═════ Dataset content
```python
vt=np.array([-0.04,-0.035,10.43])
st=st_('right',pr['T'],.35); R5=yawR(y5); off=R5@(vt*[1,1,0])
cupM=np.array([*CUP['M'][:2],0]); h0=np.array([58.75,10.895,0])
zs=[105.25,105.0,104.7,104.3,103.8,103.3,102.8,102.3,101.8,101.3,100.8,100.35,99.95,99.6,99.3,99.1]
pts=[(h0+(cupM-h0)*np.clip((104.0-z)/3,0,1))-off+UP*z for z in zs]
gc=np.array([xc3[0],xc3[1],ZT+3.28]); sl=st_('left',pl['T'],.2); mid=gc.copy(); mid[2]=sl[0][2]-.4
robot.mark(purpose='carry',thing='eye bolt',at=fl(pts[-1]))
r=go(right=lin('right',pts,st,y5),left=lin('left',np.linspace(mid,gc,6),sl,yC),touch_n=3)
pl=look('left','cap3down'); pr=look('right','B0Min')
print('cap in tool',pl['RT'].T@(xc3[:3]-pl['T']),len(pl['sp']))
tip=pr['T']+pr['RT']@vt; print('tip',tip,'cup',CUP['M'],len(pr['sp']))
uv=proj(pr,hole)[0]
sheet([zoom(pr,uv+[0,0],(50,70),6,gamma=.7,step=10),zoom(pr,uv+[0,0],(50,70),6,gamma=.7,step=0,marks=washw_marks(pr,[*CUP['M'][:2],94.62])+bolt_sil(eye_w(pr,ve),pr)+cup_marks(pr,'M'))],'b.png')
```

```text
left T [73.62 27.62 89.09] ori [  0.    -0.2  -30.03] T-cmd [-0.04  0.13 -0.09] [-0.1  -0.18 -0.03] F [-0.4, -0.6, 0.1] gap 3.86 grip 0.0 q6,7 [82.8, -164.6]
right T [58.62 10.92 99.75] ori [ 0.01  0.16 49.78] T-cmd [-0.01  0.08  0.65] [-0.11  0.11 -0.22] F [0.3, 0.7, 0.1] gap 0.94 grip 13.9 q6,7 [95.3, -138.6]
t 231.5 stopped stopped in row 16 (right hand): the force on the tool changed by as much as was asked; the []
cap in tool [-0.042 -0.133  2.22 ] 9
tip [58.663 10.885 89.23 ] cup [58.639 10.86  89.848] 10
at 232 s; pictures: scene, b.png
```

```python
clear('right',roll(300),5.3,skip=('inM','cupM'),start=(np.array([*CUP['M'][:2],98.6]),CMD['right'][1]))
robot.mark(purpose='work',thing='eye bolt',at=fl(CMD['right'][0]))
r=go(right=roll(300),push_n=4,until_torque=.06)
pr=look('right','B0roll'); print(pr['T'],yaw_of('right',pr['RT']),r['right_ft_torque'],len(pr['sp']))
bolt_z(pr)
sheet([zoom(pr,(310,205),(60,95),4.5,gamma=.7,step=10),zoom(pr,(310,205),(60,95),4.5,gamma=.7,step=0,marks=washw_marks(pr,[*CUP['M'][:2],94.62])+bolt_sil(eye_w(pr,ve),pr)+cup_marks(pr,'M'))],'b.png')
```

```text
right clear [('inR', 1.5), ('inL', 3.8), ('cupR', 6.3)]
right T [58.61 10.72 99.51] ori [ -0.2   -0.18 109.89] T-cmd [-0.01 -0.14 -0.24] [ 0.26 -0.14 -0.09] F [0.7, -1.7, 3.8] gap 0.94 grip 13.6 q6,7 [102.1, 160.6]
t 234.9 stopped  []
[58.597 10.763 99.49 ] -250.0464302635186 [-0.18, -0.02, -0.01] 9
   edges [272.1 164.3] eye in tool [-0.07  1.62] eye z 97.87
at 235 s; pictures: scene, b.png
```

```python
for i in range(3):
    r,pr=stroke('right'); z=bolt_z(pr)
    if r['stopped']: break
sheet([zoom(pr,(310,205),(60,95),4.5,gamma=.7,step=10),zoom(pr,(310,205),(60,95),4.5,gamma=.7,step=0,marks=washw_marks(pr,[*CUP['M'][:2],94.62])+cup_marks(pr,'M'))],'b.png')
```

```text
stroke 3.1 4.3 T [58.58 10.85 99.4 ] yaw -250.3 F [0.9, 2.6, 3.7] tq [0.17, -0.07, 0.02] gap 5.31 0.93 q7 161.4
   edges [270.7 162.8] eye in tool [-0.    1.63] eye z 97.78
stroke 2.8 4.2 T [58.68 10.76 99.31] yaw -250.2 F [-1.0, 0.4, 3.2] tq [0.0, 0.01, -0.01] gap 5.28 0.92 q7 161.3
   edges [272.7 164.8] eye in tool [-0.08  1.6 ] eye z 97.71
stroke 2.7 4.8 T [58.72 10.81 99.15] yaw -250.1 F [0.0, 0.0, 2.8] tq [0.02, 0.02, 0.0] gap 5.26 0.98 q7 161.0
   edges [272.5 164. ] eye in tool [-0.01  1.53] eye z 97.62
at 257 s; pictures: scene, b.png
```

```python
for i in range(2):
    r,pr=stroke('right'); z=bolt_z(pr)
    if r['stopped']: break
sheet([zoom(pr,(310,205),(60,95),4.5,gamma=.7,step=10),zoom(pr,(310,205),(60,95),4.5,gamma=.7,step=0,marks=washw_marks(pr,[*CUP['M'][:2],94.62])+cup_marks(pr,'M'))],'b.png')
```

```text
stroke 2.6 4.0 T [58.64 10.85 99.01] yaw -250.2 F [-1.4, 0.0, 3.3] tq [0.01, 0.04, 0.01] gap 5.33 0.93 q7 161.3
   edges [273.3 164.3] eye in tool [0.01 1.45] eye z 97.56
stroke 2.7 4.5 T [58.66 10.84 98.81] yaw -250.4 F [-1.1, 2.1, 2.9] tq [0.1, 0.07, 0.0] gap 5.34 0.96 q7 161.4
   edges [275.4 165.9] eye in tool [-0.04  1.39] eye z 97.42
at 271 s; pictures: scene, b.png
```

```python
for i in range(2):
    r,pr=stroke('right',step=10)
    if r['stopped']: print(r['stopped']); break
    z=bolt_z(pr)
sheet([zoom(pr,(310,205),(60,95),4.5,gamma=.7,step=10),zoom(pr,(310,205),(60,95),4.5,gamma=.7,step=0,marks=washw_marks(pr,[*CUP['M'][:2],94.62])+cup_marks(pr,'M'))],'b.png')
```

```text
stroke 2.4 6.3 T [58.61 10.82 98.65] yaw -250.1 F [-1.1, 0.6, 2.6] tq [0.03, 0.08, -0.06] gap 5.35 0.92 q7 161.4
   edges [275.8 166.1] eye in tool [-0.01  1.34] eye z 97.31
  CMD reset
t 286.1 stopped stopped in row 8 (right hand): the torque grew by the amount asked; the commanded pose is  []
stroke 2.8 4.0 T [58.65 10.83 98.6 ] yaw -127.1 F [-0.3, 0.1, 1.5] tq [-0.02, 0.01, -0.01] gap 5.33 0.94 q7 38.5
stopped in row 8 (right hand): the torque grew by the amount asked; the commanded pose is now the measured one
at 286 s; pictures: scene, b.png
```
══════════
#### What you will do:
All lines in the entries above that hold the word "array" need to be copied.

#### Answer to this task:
vt=np.array([-0.04,-0.035,10.43])
cupM=np.array([*CUP['M'][:2],0]); h0=np.array([58.75,10.895,0])
gc=np.array([xc3[0],xc3[1],ZT+3.28]); sl=st_('left',pl['T'],.2); mid=gc.copy(); mid[2]=sl[0][2]-.4
clear('right',roll(300),5.3,skip=('inM','cupM'),start=(np.array([*CUP['M'][:2],98.6]),CMD['right'][1]))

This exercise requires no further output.